Astronomía

La supernova que no se resigna a desvanecerse


Usando el observatorio espacial XMM-Newton de la Agencia Espacial Europea (ESA), un equipo de astrónomos ha descubierto que esta supernova, llamada SN 1979C, no muestra ninguna señal de desvanecimiento. Los científicos pueden documentar la historia única de la estrella, antes y después de la explosión, estudiando anillos de luz dejados por la explosión, de modo similar a cómo los botánicos cuentan anillos en un tronco de árbol para estudiar su historia.

Entre los muchos hallazgos únicos figura la historia del viento estelar de la estrella, incluso de hasta 16.000 años antes de la explosión. Tal información no se conoce ni de nuestro propio Sol.
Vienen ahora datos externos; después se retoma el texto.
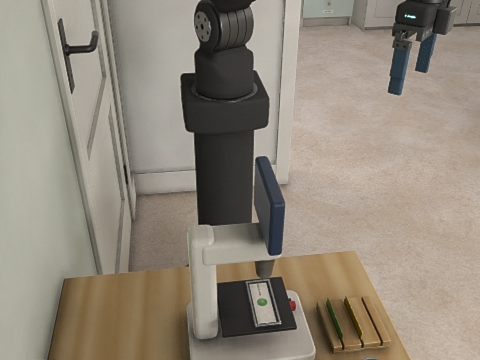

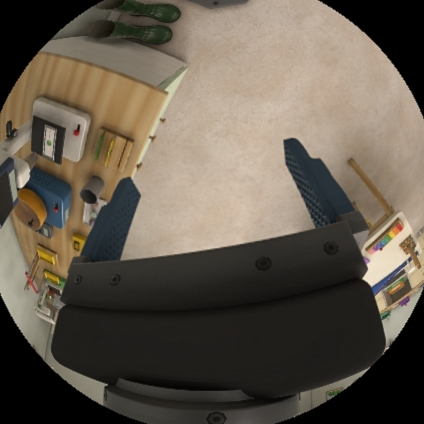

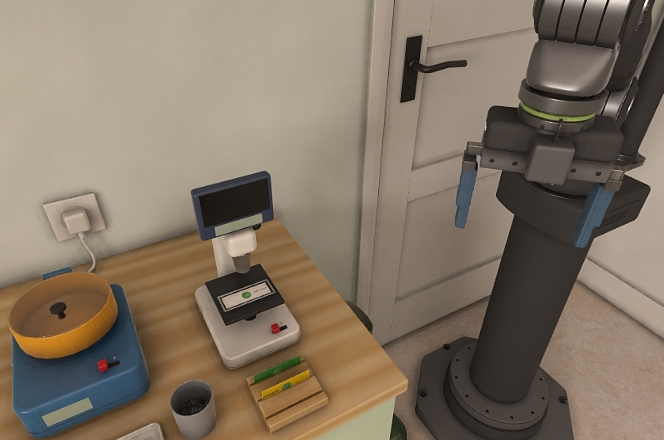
Los astrónomos también podrían medir la densidad del material alrededor de la estrella, otro logro pionero. El misterio que perdura, sin embargo, es cómo esta estrella pudo desvanecerse en luz visible permaneciendo en cambio tan radiante en rayos X.

Las estrellas masivas explotan cuando se quedan sin combustible nuclear para quemar. Las estrellas con más de 10 veces la masa de nuestro Sol explotan en un evento llamado "supernova de núcleo colapsante". Sin combustible, y por tanto sin energía para soportar su propia fuerza de gravedad, tales estrellas se hunden sobre sí mismas. El núcleo alcanza una densidad crítica, y mucha de la materia colapsante es arrojada en sentido inverso hacia el espacio por poderosas ondas de choque.

Las supernovas pueden eclipsar una galaxia entera y son a menudo vistas fácilmente en galaxias cercanas con telescopios simples de aficionados. Las supernovas suelen caer a la mitad de su luminosidad inicial después de unos diez días, y se desvanecen regularmente después de eso, con independencia de la longitud de onda.

Extinción supernova
La supernova SN 1979C se halla a las 7 en punto, en esta imagen de rayos-X (Foto: ESA/NASA/Immler et al)
SN 1979C se ha desvanecido en la franja óptica en un factor de 250, volviéndose apenas visible con un buen telescopio de aficionado. En rayos X, sin embargo, esta supernova es todavía el objeto más luminoso en su galaxia anfitriona, la M100, en la constelación de la Cabellera de Berenice.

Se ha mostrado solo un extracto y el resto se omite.